The double is wearing that dress…
Madame Tussauds London has unveiled the first-ever wax figure of Gillian Anderson OBE, immortalising the award-winning actor in one of the most talked-about red-carpet moments of recent years: the infamous “Vulva dress”.
Behind-the-scenes photographs released today shows Anderson encountering her wax double for the first time, complete with the embroidered Gabriela Hearst gown she wore to the 2024 Golden Globes — a look that dominated social media, inspired think-pieces, and became a quietly radical moment in red-carpet history.
Hearst has donated the dress itself to the exhibition, where it now adorns Anderson’s meticulously sculpted likeness. The figure is finished with diamanté jewellery, metallic Aquazzura platforms and a matching clutch: the whole unapologetic, body-positive statement preserved in wax and satin.
“When Madame Tussauds first approached me, I wondered why anyone would want to see me ‘as me’, rather than one of my characters,” Anderson says.

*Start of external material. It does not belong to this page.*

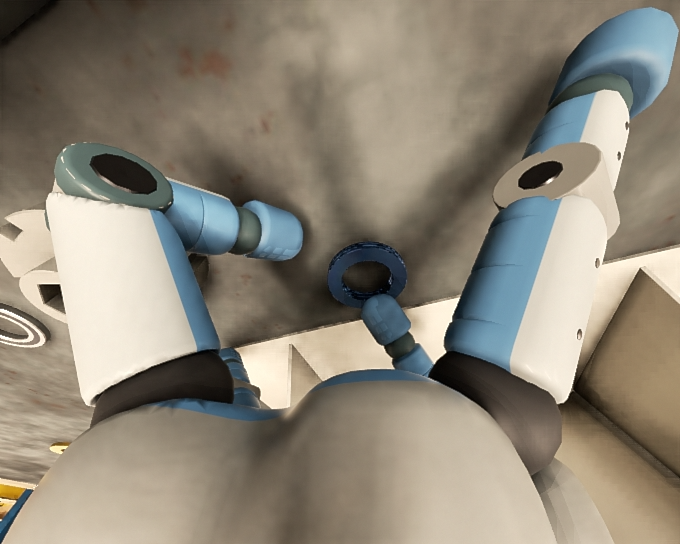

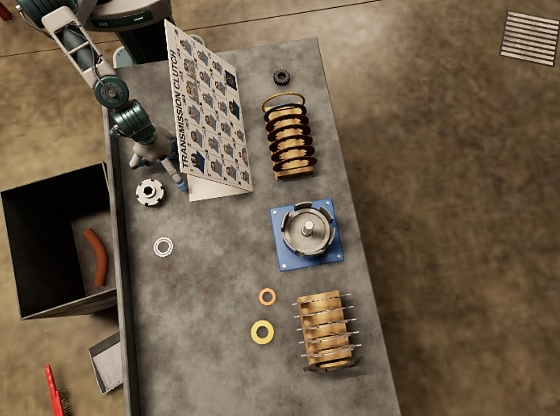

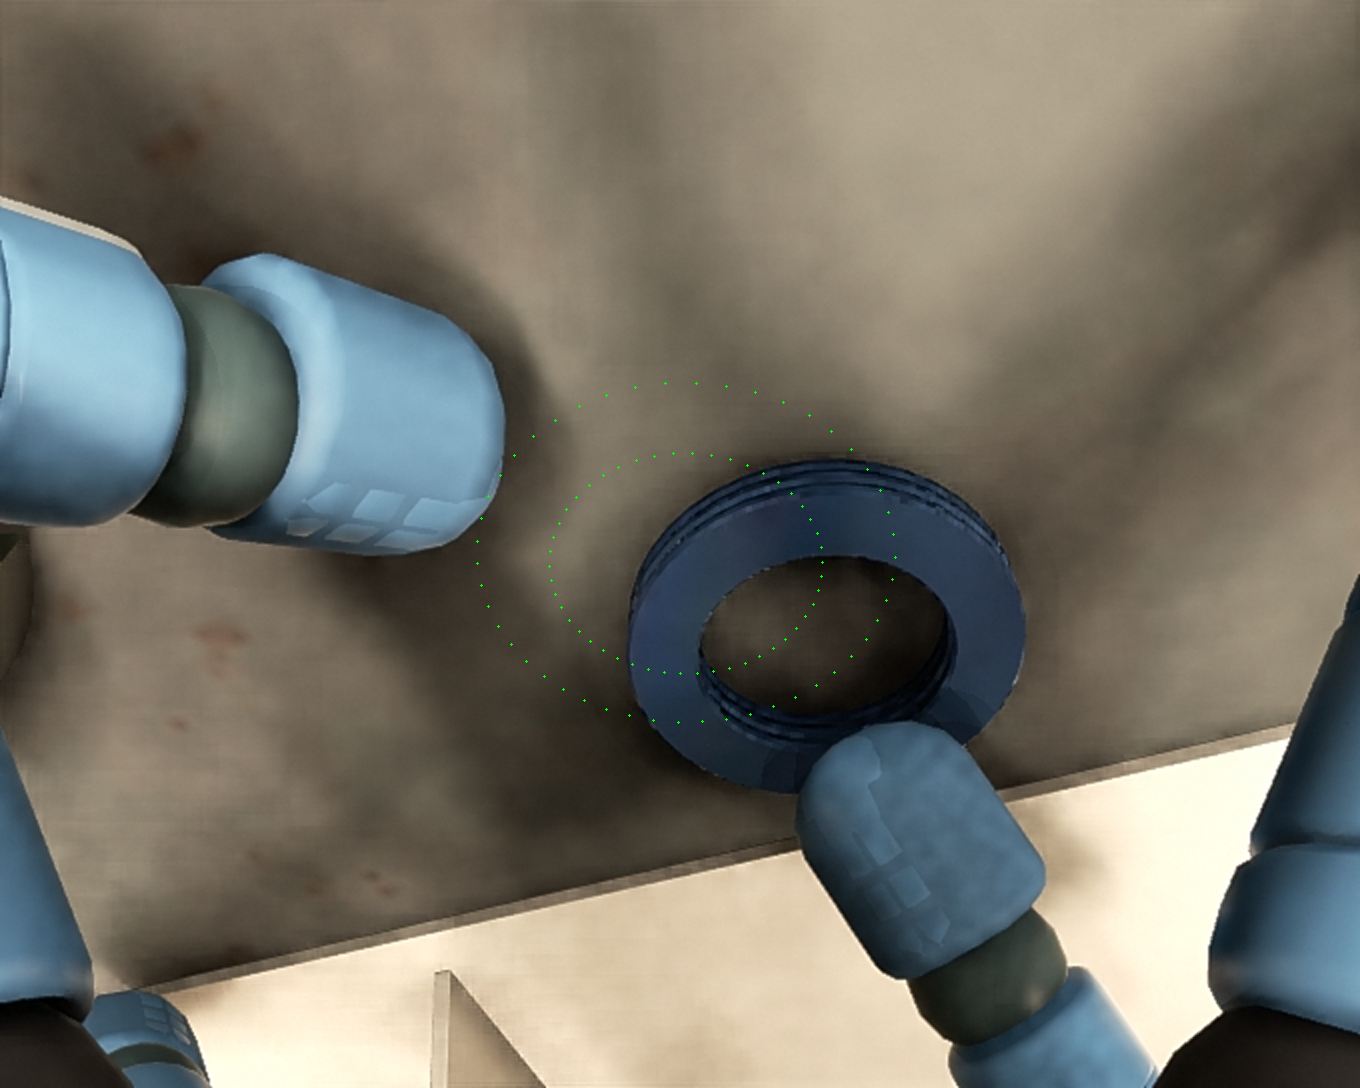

“Then I thought about this dress. It grew into a much bigger conversation than I ever expected. It represents empowerment, bodily autonomy and freedom from shame. I wanted people to be able to stand next to it and revel in the audacity of it.”

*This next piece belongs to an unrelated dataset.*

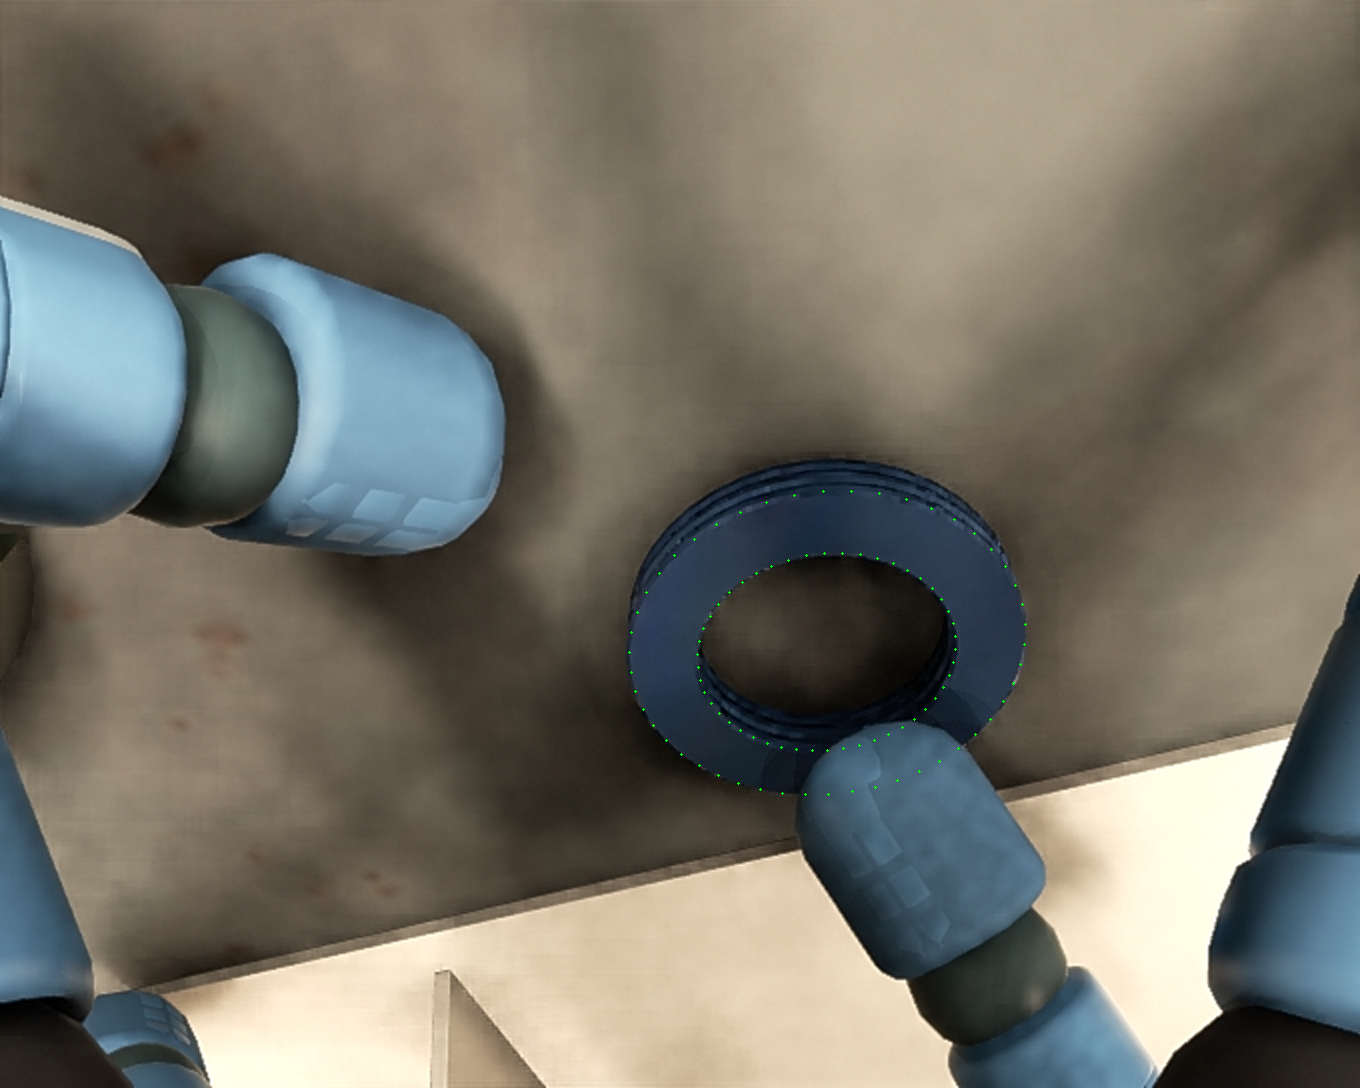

It is, in many ways, a fitting choice. Few performers have straddled pop-cultural eras as seamlessly as Anderson, whose career stretches from The X-Files’ straight-faced sci-fi scepticism to Sex Education’s droll, sex-positive counselling sessions.
Her figure arrives just as she prepares for a fresh run of high-profile screen roles, including the upcoming Channel 4 drama Trespasses and Netflix’s frontier series The Abandons, released 4 December.
Creating a Madame Tussauds figure takes more than a year, involving hundreds of measurements, extensive photography and collaboration on pose, styling and expression. Anderson worked closely with the museum’s artists throughout the process to ensure accuracy — and, crucially, to capture the spirit of the Golden Globes moment rather than simply the look.
Steve Blackburn, General Manager at Madame Tussauds London, calls Anderson “the perfect modern-day icon — a sci-fi legend and a red-carpet trailblazer.”
He adds: “The team have poured extraordinary skill into recreating every detail. We can’t wait for guests to come face-to-face with this conversation-starting dress that Gabriela Hearst so generously donated.”
The figure joins the attraction’s “Awards Party” zone from today (26 November), taking its place among a starry cohort featuring Bella Ramsey, Timothée Chalamet, Harry Styles, Zendaya, Dwayne Johnson, Priyanka Chopra Jonas, Lil Nas X — and new for 2025, Lady Gaga.